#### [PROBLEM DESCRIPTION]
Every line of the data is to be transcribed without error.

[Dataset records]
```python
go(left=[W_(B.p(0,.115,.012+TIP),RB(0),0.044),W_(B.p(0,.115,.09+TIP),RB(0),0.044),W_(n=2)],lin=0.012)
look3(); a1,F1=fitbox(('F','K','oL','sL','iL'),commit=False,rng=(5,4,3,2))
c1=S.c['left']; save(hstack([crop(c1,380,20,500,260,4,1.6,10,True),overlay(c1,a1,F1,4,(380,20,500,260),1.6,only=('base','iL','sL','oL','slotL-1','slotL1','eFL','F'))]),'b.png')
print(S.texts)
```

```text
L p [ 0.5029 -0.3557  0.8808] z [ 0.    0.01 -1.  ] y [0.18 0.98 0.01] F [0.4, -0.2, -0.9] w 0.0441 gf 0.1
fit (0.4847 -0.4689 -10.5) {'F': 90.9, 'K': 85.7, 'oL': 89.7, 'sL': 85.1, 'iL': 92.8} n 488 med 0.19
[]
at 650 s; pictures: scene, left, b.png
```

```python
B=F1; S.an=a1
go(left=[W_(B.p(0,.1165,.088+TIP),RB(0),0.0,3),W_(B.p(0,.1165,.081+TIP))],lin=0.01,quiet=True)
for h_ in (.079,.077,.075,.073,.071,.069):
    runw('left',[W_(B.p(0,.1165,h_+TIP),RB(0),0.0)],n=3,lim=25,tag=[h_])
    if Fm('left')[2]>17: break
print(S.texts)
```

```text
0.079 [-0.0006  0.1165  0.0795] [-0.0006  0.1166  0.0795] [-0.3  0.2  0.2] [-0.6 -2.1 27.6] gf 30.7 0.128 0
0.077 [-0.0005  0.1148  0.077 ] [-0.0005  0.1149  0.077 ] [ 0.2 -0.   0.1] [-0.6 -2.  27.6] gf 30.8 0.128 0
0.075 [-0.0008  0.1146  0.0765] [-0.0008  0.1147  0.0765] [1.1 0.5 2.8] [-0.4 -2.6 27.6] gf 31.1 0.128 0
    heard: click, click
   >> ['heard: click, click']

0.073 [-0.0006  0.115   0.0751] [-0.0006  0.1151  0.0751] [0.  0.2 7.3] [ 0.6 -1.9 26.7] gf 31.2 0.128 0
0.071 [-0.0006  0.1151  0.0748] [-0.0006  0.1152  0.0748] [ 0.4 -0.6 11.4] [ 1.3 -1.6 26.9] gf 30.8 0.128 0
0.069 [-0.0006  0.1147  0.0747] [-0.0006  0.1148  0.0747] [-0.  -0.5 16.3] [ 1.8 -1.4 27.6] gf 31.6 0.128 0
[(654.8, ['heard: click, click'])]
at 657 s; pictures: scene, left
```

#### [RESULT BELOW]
```python
go(left=[W_(B.p(0,.115,.012+TIP),RB(0),0.044),W_(B.p(0,.115,.09+TIP),RB(0),0.044),W_(n=2)],lin=0.012)
look3(); a1,F1=fitbox(('F','K','oL','sL','iL'),commit=False,rng=(5,4,3,2))
c1=S.c['left']; save(hstack([crop(c1,380,20,500,260,4,1.6,10,True),overlay(c1,a1,F1,4,(380,20,500,260),1.6,only=('base','iL','sL','oL','slotL-1','slotL1','eFL','F'))]),'b.png')
print(S.texts)
```

```text
L p [ 0.5029 -0.3557  0.8808] z [ 0.    0.01 -1.  ] y [0.18 0.98 0.01] F [0.4, -0.2, -0.9] w 0.0441 gf 0.1
fit (0.4847 -0.4689 -10.5) {'F': 90.9, 'K': 85.7, 'oL': 89.7, 'sL': 85.1, 'iL': 92.8} n 488 med 0.19
[]
at 650 s; pictures: scene, left, b.png
```

```python
B=F1; S.an=a1
go(left=[W_(B.p(0,.1165,.088+TIP),RB(0),0.0,3),W_(B.p(0,.1165,.081+TIP))],lin=0.01,quiet=True)
for h_ in (.079,.077,.075,.073,.071,.069):
    runw('left',[W_(B.p(0,.1165,h_+TIP),RB(0),0.0)],n=3,lim=25,tag=[h_])
    if Fm('left')[2]>17: break
print(S.texts)
```

```text
0.079 [-0.0006  0.1165  0.0795] [-0.0006  0.1166  0.0795] [-0.3  0.2  0.2] [-0.6 -2.1 27.6] gf 30.7 0.128 0
0.077 [-0.0005  0.1148  0.077 ] [-0.0005  0.1149  0.077 ] [ 0.2 -0.   0.1] [-0.6 -2.  27.6] gf 30.8 0.128 0
0.075 [-0.0008  0.1146  0.0765] [-0.0008  0.1147  0.0765] [1.1 0.5 2.8] [-0.4 -2.6 27.6] gf 31.1 0.128 0
    heard: click, click
   >> ['heard: click, click']

0.073 [-0.0006  0.115   0.0751] [-0.0006  0.1151  0.0751] [0.  0.2 7.3] [ 0.6 -1.9 26.7] gf 31.2 0.128 0
0.071 [-0.0006  0.1151  0.0748] [-0.0006  0.1152  0.0748] [ 0.4 -0.6 11.4] [ 1.3 -1.6 26.9] gf 30.8 0.128 0
0.069 [-0.0006  0.1147  0.0747] [-0.0006  0.1148  0.0747] [-0.  -0.5 16.3] [ 1.8 -1.4 27.6] gf 31.6 0.128 0
[(654.8, ['heard: click, click'])]
at 657 s; pictures: scene, left
```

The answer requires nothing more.